En un primer momento nos resistimos ante este tipo de formulación… Podría parecernos una extravagancia, en definitiva, exagerada y errónea. Pero eso se debe a que nosotros asociamos el término ofrenda a un concepto erróneo, algo así como la idea de un tormento sin fin que el hombre aguanta por cualquier motivo como forma de adoración a Dios. O la idea de que la ofrenda fuese un trabajo llevado a cabo una vez por Cristo y no necesitásemos ni pudiésemos hacerlo más…
Dios no quiere ni necesita nada de nosotros. Él es el creador de todas las cosas. Quiere de nosotros lo que sólo la criatura le puede dar: nuestro amor. En este sentido sacrificio no significa este o aquel tormento, este o aquel esfuerzo, sino que abandonemos la ley fundamental del egoísmo, de la autoafirmación, de la autocomplacencia y nos pasemos a la nueva ley de Jesucristo, que es hombre por los otros, que es el Hijo del Padre en eterno intercambio de trinitario amor.
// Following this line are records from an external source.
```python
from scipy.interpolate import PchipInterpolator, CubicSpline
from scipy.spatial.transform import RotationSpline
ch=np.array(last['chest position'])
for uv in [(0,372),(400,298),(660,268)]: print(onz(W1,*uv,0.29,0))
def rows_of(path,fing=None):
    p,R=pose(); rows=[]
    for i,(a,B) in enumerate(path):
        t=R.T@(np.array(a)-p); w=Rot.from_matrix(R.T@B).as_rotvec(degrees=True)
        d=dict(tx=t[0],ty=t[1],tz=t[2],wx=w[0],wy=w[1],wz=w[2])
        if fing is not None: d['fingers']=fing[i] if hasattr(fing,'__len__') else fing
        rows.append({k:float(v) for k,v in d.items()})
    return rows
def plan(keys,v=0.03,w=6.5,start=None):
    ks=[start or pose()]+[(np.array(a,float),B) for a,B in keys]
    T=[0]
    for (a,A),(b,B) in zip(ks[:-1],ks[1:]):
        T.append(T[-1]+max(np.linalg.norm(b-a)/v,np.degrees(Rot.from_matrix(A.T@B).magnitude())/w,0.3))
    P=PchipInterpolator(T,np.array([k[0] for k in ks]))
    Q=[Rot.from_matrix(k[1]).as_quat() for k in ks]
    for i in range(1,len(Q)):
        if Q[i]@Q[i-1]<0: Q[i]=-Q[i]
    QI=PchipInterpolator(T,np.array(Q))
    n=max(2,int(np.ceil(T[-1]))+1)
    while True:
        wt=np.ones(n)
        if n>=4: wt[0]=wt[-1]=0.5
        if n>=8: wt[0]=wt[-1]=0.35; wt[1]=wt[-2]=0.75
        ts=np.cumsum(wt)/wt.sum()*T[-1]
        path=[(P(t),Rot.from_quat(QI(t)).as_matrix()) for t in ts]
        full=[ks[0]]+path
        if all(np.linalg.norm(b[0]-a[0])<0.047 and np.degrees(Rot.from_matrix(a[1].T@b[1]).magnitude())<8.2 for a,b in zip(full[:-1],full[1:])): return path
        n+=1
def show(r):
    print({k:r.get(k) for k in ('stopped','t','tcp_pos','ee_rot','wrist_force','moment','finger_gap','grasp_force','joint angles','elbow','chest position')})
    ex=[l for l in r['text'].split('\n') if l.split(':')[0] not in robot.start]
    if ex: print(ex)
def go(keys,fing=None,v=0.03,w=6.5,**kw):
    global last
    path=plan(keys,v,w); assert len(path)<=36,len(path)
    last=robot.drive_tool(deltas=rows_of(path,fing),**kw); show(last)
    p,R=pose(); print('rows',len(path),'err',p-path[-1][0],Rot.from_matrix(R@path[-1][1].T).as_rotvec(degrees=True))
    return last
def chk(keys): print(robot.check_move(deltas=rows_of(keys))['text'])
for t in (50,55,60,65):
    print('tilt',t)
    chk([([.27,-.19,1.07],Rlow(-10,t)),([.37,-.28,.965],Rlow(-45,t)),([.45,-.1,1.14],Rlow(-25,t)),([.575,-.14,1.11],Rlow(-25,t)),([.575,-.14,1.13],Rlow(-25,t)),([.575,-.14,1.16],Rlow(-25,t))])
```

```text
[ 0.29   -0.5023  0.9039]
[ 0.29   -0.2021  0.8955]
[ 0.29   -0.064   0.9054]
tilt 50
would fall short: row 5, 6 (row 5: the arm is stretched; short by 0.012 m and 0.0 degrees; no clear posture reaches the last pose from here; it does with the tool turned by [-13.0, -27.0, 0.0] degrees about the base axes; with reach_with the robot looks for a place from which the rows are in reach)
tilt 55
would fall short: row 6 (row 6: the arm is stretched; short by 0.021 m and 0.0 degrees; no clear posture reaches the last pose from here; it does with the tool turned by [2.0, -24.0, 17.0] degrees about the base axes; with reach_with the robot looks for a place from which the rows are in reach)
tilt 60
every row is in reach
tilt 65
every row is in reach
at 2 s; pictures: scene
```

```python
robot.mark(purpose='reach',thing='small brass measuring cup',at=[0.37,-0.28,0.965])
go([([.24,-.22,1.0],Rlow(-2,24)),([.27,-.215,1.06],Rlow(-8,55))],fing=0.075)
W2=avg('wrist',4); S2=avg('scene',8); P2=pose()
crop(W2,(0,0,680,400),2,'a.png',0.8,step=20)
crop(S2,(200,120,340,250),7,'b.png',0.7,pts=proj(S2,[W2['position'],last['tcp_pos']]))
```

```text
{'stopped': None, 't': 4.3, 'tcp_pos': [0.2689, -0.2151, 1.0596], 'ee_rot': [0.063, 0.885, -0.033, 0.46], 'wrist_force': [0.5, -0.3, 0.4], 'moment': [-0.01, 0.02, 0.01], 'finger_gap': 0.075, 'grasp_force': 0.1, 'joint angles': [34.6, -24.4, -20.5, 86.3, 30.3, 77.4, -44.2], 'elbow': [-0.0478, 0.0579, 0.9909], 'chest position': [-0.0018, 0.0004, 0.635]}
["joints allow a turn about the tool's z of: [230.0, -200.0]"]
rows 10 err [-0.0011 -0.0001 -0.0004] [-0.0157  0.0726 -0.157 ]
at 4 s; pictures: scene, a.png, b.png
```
Como esto no lo podemos hacer por nosotros mismos, por eso la ofrenda de los cristianos quiere decir precisamente esto: dejarse coger la mano por Cristo misericordioso y dejarse llevar hasta la unidad interna de su organismo, la Iglesia Santa, y así, unidos con él, llegar a ser semejantes a Dios. Pues Dios no existe como un hecho aislado en sí mismo sino sólo en la recíproca donación y obsequio del Padre, Hijo y Espíritu Santo.
Convertirse en ofrenda quiere decir dejarse asumir en ese ministerio bebiendo así el vino festivo de Jesucristo, el vino de la divinidad. A partir de ahí podemos comprender también el esfuerzo que exige incorporarse cotidianamente al todo de su cuerpo desde el yo cerrado.
Lo primero y verdadero no es el esfuerzo, sino esta grandeza de la transformación en el misterio del amor trinitario. Cuanto más presente tengamos esta grandeza y novedad tanto mejor concebiremos el esfuerzo de la vida diaria como un regalo que nos enriquece y libera, no como un tormento que nos cercena y rebaja.